なお、上記の考え方(「賭の精神」)はパスカルのパンセ(瞑想録)に記されているとのことです。私は、フランス語はわからないのですが、渡部昇一さんの著書より教えていただきました(パスカルは、上記の「死後の意識存続」を「神の存在」として議論しています。)。なお、上記の考え方は、飯田史彦さんの著書にも紹介されています。
(参考文献)
渡部昇一著「パスカル『瞑想録』に学ぶ生き方の研究」致知出版社、2006年
飯田史彦著「生きがいの創造」PHP研究所、1996年
・唯物論と死後意識存続論のどちらを採るか
さて、私(寺田)は唯物論と死後意識存続論のどちらの説を採るのかと問われたら、立花隆さんの言葉を借用して、次のように答えたいと思います。「私(寺田)は、基本的には死後意識存続論が正しいだろうと思っているものの、もしかしたら唯物論が正しいのかもしれないと、そちらの説にも心を閉ざさずにいる。(※)」」というようにです。

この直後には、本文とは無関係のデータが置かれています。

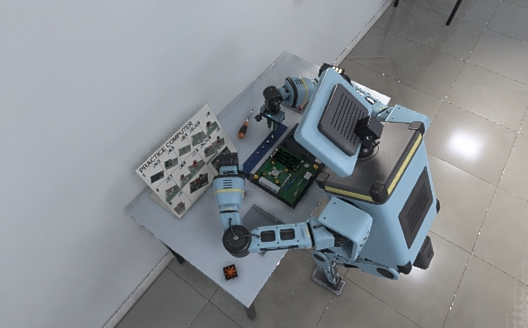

(※)立花隆さんの元の言葉は、次のとおりです。「(臨死体験に関して)基本的には脳内現象説が正しいだろうと思っているものの、もしかしたら現実体験説が正しいのかもしれないと、そちらの説にも心を閉ざさずにいる。」立花隆著「臨死体験」文藝春秋、1994年
立花隆さんの脳内現象説=唯物論、現実体験説=死後意識存続論と読み替えることができます。すなわち、私は、立花隆さんとは逆の考え方を採っています。
なお、付言すると、立花隆さんの後継書として、駒ヶ嶺朋子著「死の医学」集英社、2022年 が挙げられます。死後意識存続論にも丁寧に配慮しながら基本的に唯物論を採っているという点は同じですが、臨死体験や体外離脱について最新の脳医学が紹介されています。
・死後意識存続論
人間は心臓や脳が活動を中止すると臨終となり、死が訪れます。その後、遺体を火葬場で焼いて遺骨となり、それを墓地に納骨します。目に見えるものは、それだけです。唯物論を採ると、人間は死で終わりで、それ以上発展する余地がありません。

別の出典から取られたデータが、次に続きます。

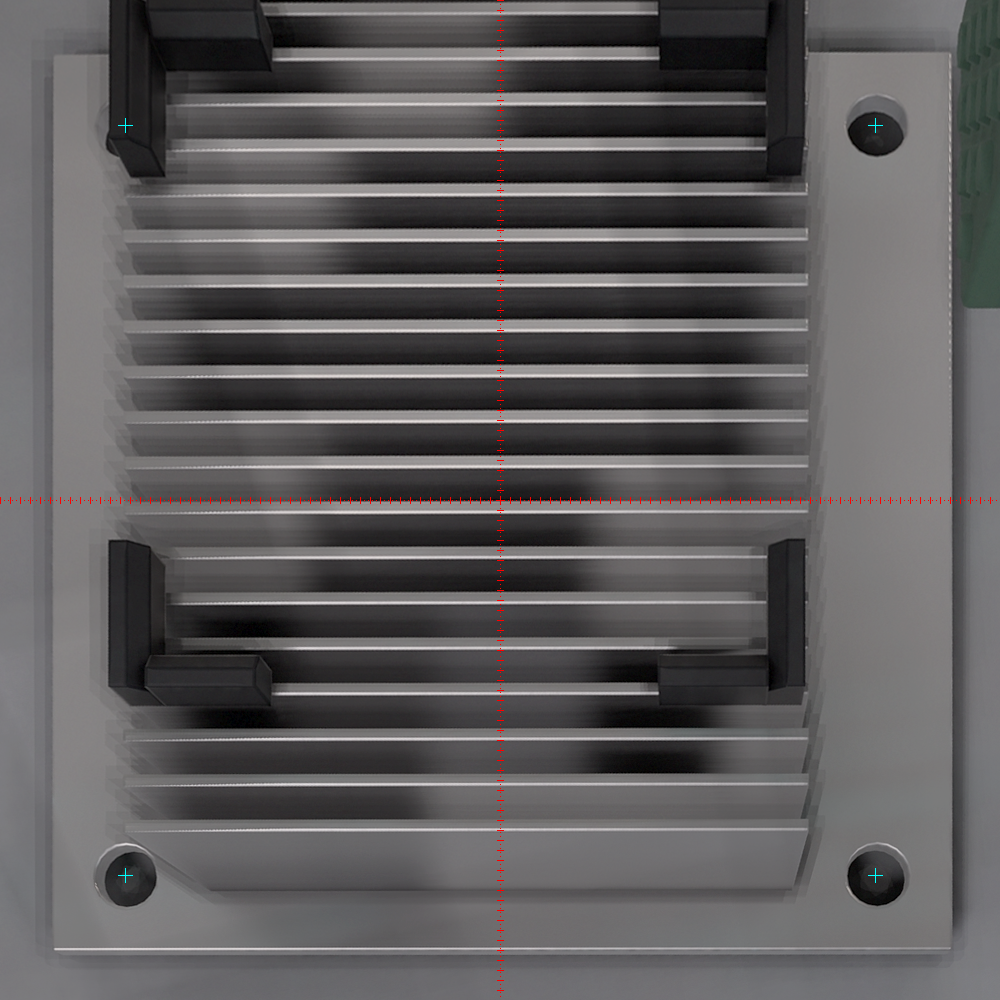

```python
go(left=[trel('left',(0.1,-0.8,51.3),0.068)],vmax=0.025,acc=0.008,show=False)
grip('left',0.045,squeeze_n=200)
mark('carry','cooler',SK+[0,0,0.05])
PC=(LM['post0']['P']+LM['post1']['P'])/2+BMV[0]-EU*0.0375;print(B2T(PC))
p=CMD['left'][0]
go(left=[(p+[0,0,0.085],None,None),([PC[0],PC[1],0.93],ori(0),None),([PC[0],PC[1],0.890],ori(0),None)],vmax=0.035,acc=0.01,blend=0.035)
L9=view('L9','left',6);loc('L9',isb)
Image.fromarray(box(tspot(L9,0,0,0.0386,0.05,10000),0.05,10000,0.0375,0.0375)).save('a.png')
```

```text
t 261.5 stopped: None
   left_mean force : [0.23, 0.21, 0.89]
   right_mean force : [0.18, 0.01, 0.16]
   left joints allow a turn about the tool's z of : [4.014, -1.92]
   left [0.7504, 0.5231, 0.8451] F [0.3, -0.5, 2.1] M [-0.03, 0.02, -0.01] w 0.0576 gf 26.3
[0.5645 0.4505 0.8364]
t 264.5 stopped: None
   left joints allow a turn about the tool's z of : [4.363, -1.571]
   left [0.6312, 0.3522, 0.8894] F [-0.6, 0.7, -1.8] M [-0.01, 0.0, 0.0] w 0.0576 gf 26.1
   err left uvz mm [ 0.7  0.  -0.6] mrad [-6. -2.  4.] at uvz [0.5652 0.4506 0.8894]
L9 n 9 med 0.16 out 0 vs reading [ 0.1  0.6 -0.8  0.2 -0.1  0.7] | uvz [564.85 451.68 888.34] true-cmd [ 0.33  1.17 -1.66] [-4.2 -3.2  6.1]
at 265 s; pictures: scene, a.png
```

一方、死後意識存続論を採ると(死後意識存続を仮定すると)、たとえば、次のような広大な分野が広がっています。
・臨死体験
・体外離脱(幽体離脱)
・憑依、除霊
・霊言(霊界通信)
・霊界見聞
・霊聴
・生まれ変わり(再生、転生)
・胎内記憶
・前世療法
ただし、これらは、客観性(誰もが同じように見れる等)、再現性(同じ条件でもう一度見れる等)がないため、客観的証拠に乏しいということが言えます。そのため、唯物論からは、これらは脳の(未知の)働き、幻覚、精神病、思い込み、錯覚などによるものと言われます。しかし、これらについては、過去から現在まで、文献などに多くの記録・研究が残っています。その中には、本当のもの(死後意識存続を示しているもの)もあるのではないかと思うのです。
私(寺田)が、それらの研究の中で、特筆すべきと考えているのは、近代スピリチュアリズムです(矢作直樹著「人は死なない」パジリコ、2011年に、近代スピリチュアリズムの歴史が簡潔にまとめられています)。
スピリチュアリズムの中でも、その内容を知っておくべきと感じるのは、古代霊シルバー・バーチの霊言です(日本では、近藤千雄さんの翻訳で読むことができます。)。